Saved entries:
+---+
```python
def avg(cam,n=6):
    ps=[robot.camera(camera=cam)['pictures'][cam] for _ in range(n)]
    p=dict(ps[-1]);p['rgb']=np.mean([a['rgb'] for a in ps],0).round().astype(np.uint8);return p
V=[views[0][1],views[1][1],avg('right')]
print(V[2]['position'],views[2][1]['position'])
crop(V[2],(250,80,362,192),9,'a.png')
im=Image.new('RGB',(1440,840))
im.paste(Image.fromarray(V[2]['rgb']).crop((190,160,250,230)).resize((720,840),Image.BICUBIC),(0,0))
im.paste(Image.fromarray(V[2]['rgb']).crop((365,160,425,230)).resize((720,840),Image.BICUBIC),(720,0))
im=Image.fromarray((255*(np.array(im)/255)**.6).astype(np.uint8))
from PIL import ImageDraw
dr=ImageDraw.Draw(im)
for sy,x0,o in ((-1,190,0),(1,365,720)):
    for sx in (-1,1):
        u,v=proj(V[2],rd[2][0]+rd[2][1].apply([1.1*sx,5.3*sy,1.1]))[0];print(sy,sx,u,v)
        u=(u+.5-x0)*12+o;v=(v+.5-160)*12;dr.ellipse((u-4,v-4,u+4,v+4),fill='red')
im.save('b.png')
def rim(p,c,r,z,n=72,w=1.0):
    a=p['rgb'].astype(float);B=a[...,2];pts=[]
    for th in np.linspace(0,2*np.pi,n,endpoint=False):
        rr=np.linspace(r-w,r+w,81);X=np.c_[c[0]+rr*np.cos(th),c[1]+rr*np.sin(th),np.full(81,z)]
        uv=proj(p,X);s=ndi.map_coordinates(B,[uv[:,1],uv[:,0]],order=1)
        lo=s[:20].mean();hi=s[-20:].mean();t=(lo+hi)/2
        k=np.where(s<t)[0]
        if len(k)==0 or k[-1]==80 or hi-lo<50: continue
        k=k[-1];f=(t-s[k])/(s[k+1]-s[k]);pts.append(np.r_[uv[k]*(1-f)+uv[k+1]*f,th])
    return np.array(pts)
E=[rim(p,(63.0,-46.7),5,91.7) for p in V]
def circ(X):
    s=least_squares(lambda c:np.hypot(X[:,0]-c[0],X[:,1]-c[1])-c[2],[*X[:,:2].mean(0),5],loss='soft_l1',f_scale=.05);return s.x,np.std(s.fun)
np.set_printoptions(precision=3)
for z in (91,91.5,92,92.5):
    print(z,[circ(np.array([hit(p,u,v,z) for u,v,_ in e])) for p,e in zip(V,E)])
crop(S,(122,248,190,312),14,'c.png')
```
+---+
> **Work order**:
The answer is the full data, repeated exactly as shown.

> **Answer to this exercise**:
```python
def avg(cam,n=6):
    ps=[robot.camera(camera=cam)['pictures'][cam] for _ in range(n)]
    p=dict(ps[-1]);p['rgb']=np.mean([a['rgb'] for a in ps],0).round().astype(np.uint8);return p
V=[views[0][1],views[1][1],avg('right')]
print(V[2]['position'],views[2][1]['position'])
crop(V[2],(250,80,362,192),9,'a.png')
im=Image.new('RGB',(1440,840))
im.paste(Image.fromarray(V[2]['rgb']).crop((190,160,250,230)).resize((720,840),Image.BICUBIC),(0,0))
im.paste(Image.fromarray(V[2]['rgb']).crop((365,160,425,230)).resize((720,840),Image.BICUBIC),(720,0))
im=Image.fromarray((255*(np.array(im)/255)**.6).astype(np.uint8))
from PIL import ImageDraw
dr=ImageDraw.Draw(im)
for sy,x0,o in ((-1,190,0),(1,365,720)):
    for sx in (-1,1):
        u,v=proj(V[2],rd[2][0]+rd[2][1].apply([1.1*sx,5.3*sy,1.1]))[0];print(sy,sx,u,v)
        u=(u+.5-x0)*12+o;v=(v+.5-160)*12;dr.ellipse((u-4,v-4,u+4,v+4),fill='red')
im.save('b.png')
def rim(p,c,r,z,n=72,w=1.0):
    a=p['rgb'].astype(float);B=a[...,2];pts=[]
    for th in np.linspace(0,2*np.pi,n,endpoint=False):
        rr=np.linspace(r-w,r+w,81);X=np.c_[c[0]+rr*np.cos(th),c[1]+rr*np.sin(th),np.full(81,z)]
        uv=proj(p,X);s=ndi.map_coordinates(B,[uv[:,1],uv[:,0]],order=1)
        lo=s[:20].mean();hi=s[-20:].mean();t=(lo+hi)/2
        k=np.where(s<t)[0]
        if len(k)==0 or k[-1]==80 or hi-lo<50: continue
        k=k[-1];f=(t-s[k])/(s[k+1]-s[k]);pts.append(np.r_[uv[k]*(1-f)+uv[k+1]*f,th])
    return np.array(pts)
E=[rim(p,(63.0,-46.7),5,91.7) for p in V]
def circ(X):
    s=least_squares(lambda c:np.hypot(X[:,0]-c[0],X[:,1]-c[1])-c[2],[*X[:,:2].mean(0),5],loss='soft_l1',f_scale=.05);return s.x,np.std(s.fun)
np.set_printoptions(precision=3)
for z in (91,91.5,92,92.5):
    print(z,[circ(np.array([hit(p,u,v,z) for u,v,_ in e])) for p,e in zip(V,E)])
crop(S,(122,248,190,312),14,'c.png')
```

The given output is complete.